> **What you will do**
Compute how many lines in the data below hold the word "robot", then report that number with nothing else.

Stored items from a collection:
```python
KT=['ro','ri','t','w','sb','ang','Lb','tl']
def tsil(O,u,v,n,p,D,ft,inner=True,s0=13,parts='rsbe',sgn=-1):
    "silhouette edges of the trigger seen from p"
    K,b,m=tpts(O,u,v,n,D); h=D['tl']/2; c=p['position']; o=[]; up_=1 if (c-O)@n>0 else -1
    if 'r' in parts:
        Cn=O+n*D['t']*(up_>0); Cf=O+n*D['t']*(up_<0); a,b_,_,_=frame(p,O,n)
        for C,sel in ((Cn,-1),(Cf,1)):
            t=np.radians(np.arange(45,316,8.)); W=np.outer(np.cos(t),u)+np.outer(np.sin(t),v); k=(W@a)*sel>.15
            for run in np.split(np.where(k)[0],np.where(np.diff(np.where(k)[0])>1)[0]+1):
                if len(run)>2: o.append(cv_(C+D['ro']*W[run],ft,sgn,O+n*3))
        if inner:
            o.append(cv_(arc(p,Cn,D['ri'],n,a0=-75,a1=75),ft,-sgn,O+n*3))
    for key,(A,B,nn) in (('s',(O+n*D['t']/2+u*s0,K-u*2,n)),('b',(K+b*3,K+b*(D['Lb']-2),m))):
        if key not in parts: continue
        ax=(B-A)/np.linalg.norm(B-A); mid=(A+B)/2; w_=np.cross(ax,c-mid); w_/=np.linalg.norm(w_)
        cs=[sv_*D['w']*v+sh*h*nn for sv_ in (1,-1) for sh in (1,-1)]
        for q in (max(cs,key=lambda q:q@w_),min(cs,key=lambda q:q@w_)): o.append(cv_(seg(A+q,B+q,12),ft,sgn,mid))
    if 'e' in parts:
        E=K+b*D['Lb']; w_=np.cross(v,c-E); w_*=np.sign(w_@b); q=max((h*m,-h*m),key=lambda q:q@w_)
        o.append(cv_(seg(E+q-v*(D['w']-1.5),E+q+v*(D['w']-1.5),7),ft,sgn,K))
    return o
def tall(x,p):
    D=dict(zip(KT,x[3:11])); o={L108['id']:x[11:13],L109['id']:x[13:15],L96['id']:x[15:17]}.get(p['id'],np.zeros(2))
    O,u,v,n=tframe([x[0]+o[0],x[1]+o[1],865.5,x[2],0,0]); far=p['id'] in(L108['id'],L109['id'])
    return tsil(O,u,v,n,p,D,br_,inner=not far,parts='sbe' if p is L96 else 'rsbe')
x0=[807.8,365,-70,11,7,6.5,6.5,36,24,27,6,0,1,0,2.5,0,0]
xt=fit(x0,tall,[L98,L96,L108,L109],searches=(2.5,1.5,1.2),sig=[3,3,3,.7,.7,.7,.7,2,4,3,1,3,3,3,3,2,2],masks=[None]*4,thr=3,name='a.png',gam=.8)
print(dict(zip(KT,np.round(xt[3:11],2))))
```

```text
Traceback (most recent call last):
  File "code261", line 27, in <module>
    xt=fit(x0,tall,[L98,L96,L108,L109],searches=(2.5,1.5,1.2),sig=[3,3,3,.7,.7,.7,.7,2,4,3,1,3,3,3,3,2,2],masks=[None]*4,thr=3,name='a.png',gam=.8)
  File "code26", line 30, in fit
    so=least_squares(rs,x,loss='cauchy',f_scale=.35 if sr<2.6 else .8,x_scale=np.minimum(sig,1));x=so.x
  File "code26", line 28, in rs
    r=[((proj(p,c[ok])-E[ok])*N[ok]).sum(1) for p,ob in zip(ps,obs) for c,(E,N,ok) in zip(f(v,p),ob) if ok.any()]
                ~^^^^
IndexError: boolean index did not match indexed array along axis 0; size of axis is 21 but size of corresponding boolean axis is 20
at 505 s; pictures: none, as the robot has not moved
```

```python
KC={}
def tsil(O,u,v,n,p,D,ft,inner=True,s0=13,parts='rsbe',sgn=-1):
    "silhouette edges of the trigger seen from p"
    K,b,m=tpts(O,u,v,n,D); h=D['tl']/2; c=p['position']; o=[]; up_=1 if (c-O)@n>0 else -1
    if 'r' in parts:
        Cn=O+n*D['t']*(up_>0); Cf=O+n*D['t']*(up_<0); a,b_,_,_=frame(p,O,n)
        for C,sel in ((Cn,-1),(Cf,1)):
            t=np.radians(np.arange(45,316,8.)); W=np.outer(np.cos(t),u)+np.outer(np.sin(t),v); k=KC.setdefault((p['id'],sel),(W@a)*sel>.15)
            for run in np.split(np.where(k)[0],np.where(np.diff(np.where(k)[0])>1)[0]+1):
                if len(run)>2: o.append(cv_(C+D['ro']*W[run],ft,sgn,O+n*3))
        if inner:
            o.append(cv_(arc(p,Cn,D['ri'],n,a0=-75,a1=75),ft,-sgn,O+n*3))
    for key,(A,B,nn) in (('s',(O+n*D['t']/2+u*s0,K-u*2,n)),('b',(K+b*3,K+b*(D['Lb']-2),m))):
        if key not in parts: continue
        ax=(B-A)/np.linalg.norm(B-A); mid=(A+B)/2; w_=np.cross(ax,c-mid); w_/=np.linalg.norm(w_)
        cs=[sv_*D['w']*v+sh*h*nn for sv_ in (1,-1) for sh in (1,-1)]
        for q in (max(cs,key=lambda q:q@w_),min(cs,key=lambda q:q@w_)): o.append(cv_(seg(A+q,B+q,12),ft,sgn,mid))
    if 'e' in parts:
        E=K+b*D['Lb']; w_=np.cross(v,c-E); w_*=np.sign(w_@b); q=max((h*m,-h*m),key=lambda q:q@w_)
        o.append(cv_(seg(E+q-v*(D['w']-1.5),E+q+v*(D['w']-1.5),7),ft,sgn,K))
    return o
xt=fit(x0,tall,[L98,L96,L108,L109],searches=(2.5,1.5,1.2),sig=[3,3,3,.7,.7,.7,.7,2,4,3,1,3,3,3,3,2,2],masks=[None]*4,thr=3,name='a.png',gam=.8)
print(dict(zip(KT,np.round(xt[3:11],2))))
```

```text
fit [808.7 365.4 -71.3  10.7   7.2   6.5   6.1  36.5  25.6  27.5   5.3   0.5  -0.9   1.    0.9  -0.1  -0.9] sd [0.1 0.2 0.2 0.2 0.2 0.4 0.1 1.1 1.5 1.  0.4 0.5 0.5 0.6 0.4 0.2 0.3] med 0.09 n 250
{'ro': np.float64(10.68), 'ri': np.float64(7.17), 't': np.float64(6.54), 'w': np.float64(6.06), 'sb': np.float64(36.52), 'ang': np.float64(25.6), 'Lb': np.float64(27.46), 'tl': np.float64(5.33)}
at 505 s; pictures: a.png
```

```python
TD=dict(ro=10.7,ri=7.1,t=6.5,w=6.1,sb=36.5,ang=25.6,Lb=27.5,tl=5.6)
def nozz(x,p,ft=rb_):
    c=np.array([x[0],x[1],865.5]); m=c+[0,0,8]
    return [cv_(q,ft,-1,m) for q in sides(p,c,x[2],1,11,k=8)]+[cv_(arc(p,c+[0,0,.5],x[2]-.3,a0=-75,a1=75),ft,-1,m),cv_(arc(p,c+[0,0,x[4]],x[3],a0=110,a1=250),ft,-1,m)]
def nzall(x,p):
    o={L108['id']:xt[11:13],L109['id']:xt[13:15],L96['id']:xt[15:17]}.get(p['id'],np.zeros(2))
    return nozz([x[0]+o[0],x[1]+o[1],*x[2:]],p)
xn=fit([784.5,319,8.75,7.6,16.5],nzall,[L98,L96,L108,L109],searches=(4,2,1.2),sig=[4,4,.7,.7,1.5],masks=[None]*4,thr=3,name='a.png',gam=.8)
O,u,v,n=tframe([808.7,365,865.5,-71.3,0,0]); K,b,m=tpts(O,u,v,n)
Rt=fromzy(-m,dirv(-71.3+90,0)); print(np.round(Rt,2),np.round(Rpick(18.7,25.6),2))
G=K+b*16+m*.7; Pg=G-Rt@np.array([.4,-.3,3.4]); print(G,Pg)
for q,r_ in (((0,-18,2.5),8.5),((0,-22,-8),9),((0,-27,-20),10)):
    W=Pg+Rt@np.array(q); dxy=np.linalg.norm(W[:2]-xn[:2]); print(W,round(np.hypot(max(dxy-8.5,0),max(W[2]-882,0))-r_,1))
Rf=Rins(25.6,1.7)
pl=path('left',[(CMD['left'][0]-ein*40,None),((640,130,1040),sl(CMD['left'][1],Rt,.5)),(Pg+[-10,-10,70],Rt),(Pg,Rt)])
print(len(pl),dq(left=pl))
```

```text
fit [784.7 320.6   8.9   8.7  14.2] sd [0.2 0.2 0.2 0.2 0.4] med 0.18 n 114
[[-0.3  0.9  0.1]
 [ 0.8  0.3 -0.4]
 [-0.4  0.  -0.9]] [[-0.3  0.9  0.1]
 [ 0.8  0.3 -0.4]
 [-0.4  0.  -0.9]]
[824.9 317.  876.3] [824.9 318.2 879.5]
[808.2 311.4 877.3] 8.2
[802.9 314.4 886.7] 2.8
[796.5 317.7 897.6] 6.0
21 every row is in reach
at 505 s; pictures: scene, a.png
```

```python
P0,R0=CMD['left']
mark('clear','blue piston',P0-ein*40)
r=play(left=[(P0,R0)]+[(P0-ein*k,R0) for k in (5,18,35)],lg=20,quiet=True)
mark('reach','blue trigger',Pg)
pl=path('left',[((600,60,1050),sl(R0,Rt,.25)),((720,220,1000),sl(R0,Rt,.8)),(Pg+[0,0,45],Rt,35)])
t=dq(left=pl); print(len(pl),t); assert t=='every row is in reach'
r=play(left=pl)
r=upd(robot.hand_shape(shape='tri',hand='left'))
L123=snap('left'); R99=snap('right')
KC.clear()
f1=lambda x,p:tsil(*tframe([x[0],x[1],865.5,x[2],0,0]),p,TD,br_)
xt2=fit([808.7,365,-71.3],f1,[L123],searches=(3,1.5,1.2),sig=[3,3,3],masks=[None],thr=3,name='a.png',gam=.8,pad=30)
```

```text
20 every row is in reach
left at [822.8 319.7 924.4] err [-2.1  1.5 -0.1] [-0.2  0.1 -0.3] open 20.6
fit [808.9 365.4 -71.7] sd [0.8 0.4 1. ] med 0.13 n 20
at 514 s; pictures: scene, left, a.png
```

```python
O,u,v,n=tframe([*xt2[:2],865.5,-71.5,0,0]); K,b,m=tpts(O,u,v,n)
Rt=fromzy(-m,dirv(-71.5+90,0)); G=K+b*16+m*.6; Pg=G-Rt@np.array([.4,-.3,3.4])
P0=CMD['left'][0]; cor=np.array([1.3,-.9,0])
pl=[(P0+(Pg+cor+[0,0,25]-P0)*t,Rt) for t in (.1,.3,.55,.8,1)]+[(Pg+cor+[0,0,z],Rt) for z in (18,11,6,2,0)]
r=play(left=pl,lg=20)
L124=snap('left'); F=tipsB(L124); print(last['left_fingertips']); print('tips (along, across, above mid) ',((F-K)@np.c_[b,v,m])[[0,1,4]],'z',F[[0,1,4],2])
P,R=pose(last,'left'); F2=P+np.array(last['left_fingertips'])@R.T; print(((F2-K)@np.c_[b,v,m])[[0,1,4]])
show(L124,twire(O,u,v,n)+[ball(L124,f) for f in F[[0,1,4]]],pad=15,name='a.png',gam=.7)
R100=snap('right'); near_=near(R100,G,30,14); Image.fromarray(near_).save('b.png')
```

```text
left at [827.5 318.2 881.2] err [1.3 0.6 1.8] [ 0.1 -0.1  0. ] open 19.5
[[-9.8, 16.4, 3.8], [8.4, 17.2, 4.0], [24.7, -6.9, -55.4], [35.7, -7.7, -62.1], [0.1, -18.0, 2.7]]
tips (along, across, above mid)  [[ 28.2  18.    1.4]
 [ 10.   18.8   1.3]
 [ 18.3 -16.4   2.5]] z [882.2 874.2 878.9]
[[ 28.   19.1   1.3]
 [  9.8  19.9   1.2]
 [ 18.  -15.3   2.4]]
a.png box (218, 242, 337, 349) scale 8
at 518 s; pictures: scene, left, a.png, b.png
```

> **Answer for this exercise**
2